The Ramrod was by the West Side Highway, across from the pier along the Hudson River. The building looked like it was once a drive-through burger joint in the 'fifties; the kind that serviced long-distance truckers. Apparently, it still did. The lot surrounding it was filled with motorcycles; all individually customized, all looking like the boudoir of an expensive whore: pink upholstery, rhinestone studding and flashing neon tubing. Not the kind of stripped-down putt-putts parked in front of the Angels' clubhouse on East Third Street.
The Ramrod was a little like Charlottenberg's scatological fun-house, Klo, without the obnoxious heterosexuals or infantile sense of humor. It was just infantile. The place was a urinal with a bar in the middle of the floor. Literally. Gangs of Tom of Finland leatherboys quaffed a few drafts at the rail; then, full bladdered, cracked open ampules under their noses, whiffing a delirious mix of amyl-nitrate, Lysol and ammonia-pungent piss, headed over to the porcelain trough built along the walls for some real mouth-opened wide fun and games.
“Ruby Slippers My Dear: Or Black People Before The Invention of Hiphop”
I lied and told the leprechaun I was a Canadian.
“Really? Where're you from? Vancouver? Toronto? Montreal?”
“Saskatoon.” Saskatoon is Canada's answer to the wheat fields of Kansas; all flatlands and infinite sky.
“I'm from Dublin” he said. “I didn't know they had black people in Canada.”
“After pickin' cotton for all them white folks, we had to go somewhere. Couldn't very well walk back to Africa, could we? So it was Little Negroes on the Prairie. That's a Saskatoon joke.”
I made that up, too. I can't even blame my gay Canadian friend, Micheal, for that one. It's called Jeffin'. That's what you do to foolish white folks; dubious dinge queens like the leprechaun in front of me and otherwise. Willie Best made plenty of crinkly Jeffin' whitie in Hollywood.

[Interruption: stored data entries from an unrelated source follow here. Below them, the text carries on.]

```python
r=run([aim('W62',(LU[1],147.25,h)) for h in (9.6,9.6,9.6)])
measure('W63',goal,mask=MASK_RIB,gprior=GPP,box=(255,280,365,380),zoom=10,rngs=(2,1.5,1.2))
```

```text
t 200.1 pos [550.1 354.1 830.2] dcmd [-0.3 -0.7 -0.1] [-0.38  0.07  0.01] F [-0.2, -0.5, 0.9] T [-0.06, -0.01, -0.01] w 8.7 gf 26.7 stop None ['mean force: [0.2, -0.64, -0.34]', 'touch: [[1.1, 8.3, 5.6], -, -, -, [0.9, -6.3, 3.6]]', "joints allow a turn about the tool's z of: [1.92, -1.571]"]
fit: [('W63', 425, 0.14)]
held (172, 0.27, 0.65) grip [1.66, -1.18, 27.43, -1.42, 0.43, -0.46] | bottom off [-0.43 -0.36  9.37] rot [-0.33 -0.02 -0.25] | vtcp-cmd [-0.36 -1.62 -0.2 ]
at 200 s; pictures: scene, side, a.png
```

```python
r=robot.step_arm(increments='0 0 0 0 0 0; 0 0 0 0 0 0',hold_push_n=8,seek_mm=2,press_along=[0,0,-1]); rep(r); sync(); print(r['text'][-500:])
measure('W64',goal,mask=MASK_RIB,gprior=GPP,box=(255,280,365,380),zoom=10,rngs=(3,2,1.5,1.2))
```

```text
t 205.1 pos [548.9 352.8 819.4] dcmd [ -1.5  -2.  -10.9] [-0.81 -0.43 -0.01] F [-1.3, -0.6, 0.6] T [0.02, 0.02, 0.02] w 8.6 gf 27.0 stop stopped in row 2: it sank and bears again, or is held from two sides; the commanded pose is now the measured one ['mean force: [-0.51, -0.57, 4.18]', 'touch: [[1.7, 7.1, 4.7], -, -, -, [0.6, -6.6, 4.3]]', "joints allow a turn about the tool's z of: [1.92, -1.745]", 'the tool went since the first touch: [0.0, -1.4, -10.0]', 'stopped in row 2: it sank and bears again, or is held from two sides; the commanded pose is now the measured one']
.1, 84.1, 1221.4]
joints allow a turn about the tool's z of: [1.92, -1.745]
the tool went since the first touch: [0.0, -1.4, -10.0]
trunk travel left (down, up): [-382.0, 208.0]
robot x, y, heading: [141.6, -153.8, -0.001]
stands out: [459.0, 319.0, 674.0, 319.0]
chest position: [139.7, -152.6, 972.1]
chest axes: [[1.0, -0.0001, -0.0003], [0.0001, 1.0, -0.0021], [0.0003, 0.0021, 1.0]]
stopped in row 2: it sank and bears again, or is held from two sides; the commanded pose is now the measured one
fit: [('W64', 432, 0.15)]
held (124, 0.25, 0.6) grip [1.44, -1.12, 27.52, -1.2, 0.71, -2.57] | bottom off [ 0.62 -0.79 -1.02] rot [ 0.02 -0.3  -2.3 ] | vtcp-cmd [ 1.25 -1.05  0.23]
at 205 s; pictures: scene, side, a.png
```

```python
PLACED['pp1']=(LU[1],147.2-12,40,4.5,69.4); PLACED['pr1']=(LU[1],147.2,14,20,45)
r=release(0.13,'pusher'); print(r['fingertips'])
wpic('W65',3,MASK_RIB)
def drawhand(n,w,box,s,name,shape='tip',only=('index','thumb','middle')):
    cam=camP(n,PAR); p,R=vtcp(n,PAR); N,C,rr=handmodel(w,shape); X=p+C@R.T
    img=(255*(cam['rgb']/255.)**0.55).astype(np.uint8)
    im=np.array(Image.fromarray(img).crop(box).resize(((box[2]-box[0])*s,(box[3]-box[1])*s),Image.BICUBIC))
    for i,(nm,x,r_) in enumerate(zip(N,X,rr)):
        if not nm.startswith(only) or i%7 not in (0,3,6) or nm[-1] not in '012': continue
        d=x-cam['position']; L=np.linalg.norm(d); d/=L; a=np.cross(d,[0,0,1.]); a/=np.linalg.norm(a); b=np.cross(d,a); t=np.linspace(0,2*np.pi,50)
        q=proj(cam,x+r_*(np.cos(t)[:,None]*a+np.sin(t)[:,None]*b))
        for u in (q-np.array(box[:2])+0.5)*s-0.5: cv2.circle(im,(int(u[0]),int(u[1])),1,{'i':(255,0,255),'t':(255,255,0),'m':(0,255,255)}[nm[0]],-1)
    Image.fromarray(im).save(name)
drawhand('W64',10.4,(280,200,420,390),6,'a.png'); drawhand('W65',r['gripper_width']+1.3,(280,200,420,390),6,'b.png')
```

Actually, I'm not from New York, either. I grew up in Connecticut, state of the now generally ignored U.S. Constitution. Black people populate that place, too. The obstreperous kind with crack pipes and guns.
“There must be black people in Ireland” I told him. “Otherwise, Sammy Davis, Jr., wouldn't know how to tap dance. Cromwell's European niggas clog-dancin' in Jamaica, y'know? Black people are everywhere. I even met a Black Czech chick once. Didn't speak a word of English. Only spoke Czech and Russian. Took me on a tour of Theresienstadt. Besides, my great grandfather was an Irishman.”
“No!”
“Yes. Except he was white. Said to himself there are no potatoes in Ireland, sailed to Saskatoon, married a black woman and bought a farm. I grew up just like Dorthy before she spun off to Oz and found those ruby slippers.”
“You're a Black-Canadian farm boy?!! Oh, this is too much!”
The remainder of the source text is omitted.